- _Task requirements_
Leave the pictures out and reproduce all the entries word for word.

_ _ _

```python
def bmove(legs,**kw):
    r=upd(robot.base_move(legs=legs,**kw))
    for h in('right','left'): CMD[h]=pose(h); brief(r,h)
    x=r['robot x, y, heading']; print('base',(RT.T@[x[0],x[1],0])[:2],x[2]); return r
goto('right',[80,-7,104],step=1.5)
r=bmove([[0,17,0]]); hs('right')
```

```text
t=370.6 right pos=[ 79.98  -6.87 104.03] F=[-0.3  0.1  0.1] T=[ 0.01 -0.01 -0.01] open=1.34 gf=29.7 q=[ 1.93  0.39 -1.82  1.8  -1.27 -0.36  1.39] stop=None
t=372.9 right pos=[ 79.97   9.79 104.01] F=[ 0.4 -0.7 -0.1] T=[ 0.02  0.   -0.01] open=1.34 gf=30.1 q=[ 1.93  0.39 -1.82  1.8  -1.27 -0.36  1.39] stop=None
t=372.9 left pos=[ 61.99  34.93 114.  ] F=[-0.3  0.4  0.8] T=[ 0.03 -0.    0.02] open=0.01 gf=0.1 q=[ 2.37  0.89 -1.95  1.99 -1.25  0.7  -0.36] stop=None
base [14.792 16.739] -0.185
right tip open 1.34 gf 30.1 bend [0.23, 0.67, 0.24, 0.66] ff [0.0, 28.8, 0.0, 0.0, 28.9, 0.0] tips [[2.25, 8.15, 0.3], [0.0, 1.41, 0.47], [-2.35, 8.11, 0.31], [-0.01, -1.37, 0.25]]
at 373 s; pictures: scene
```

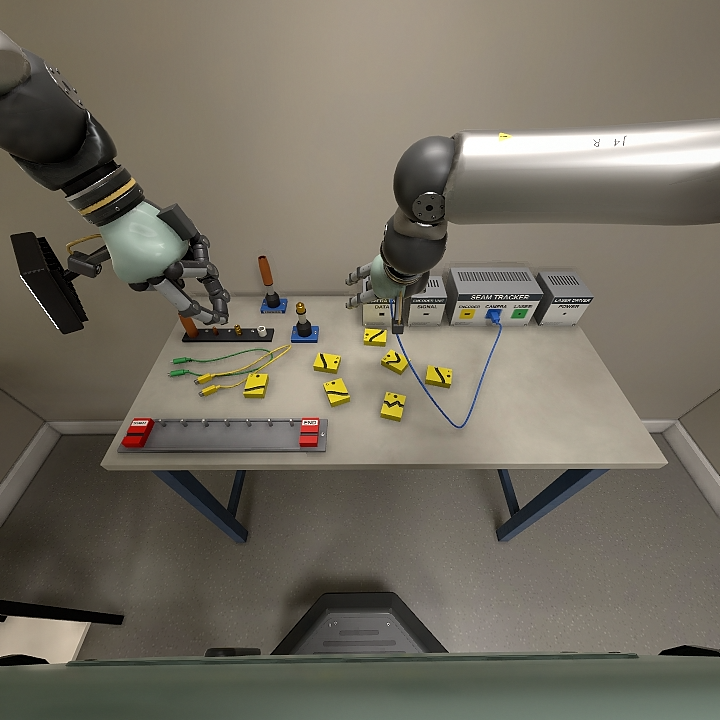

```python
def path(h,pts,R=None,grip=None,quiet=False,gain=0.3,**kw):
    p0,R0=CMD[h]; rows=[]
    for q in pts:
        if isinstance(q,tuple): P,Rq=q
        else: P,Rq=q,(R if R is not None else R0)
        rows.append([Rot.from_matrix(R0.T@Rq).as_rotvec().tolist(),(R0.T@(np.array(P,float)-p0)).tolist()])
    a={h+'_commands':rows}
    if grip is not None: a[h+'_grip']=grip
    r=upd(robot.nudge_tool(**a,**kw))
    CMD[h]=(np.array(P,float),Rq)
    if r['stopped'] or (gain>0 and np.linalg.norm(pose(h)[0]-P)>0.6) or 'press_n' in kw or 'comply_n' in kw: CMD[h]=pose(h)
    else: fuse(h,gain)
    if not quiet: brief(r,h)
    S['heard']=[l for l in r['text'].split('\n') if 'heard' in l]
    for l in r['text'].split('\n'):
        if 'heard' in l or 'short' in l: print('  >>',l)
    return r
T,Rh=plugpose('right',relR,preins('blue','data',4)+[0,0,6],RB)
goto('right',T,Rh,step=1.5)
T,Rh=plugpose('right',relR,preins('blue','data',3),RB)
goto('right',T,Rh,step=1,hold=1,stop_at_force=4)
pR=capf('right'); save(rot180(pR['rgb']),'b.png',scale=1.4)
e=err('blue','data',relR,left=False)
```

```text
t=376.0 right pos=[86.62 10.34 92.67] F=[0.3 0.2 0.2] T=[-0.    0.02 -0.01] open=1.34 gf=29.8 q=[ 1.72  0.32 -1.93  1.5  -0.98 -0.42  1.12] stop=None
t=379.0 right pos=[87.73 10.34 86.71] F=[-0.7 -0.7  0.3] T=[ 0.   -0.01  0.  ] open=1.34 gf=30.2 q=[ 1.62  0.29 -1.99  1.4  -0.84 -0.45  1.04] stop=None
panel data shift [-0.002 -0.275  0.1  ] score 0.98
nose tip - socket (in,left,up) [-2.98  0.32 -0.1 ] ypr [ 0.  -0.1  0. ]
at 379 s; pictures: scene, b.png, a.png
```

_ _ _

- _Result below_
```python
def bmove(legs,**kw):
    r=upd(robot.base_move(legs=legs,**kw))
    for h in('right','left'): CMD[h]=pose(h); brief(r,h)
    x=r['robot x, y, heading']; print('base',(RT.T@[x[0],x[1],0])[:2],x[2]); return r
goto('right',[80,-7,104],step=1.5)
r=bmove([[0,17,0]]); hs('right')
```

```text
t=370.6 right pos=[ 79.98  -6.87 104.03] F=[-0.3  0.1  0.1] T=[ 0.01 -0.01 -0.01] open=1.34 gf=29.7 q=[ 1.93  0.39 -1.82  1.8  -1.27 -0.36  1.39] stop=None
t=372.9 right pos=[ 79.97   9.79 104.01] F=[ 0.4 -0.7 -0.1] T=[ 0.02  0.   -0.01] open=1.34 gf=30.1 q=[ 1.93  0.39 -1.82  1.8  -1.27 -0.36  1.39] stop=None
t=372.9 left pos=[ 61.99  34.93 114.  ] F=[-0.3  0.4  0.8] T=[ 0.03 -0.    0.02] open=0.01 gf=0.1 q=[ 2.37  0.89 -1.95  1.99 -1.25  0.7  -0.36] stop=None
base [14.792 16.739] -0.185
right tip open 1.34 gf 30.1 bend [0.23, 0.67, 0.24, 0.66] ff [0.0, 28.8, 0.0, 0.0, 28.9, 0.0] tips [[2.25, 8.15, 0.3], [0.0, 1.41, 0.47], [-2.35, 8.11, 0.31], [-0.01, -1.37, 0.25]]
at 373 s; pictures: scene
```


```python
def path(h,pts,R=None,grip=None,quiet=False,gain=0.3,**kw):
    p0,R0=CMD[h]; rows=[]
    for q in pts:
        if isinstance(q,tuple): P,Rq=q
        else: P,Rq=q,(R if R is not None else R0)
        rows.append([Rot.from_matrix(R0.T@Rq).as_rotvec().tolist(),(R0.T@(np.array(P,float)-p0)).tolist()])
    a={h+'_commands':rows}
    if grip is not None: a[h+'_grip']=grip
    r=upd(robot.nudge_tool(**a,**kw))
    CMD[h]=(np.array(P,float),Rq)
    if r['stopped'] or (gain>0 and np.linalg.norm(pose(h)[0]-P)>0.6) or 'press_n' in kw or 'comply_n' in kw: CMD[h]=pose(h)
    else: fuse(h,gain)
    if not quiet: brief(r,h)
    S['heard']=[l for l in r['text'].split('\n') if 'heard' in l]
    for l in r['text'].split('\n'):
        if 'heard' in l or 'short' in l: print('  >>',l)
    return r
T,Rh=plugpose('right',relR,preins('blue','data',4)+[0,0,6],RB)
goto('right',T,Rh,step=1.5)
T,Rh=plugpose('right',relR,preins('blue','data',3),RB)
goto('right',T,Rh,step=1,hold=1,stop_at_force=4)
pR=capf('right'); save(rot180(pR['rgb']),'b.png',scale=1.4)
e=err('blue','data',relR,left=False)
```

```text
t=376.0 right pos=[86.62 10.34 92.67] F=[0.3 0.2 0.2] T=[-0.    0.02 -0.01] open=1.34 gf=29.8 q=[ 1.72  0.32 -1.93  1.5  -0.98 -0.42  1.12] stop=None
t=379.0 right pos=[87.73 10.34 86.71] F=[-0.7 -0.7  0.3] T=[ 0.   -0.01  0.  ] open=1.34 gf=30.2 q=[ 1.62  0.29 -1.99  1.4  -0.84 -0.45  1.04] stop=None
panel data shift [-0.002 -0.275  0.1  ] score 0.98
nose tip - socket (in,left,up) [-2.98  0.32 -0.1 ] ypr [ 0.  -0.1  0. ]
at 379 s; pictures: scene, b.png, a.png
```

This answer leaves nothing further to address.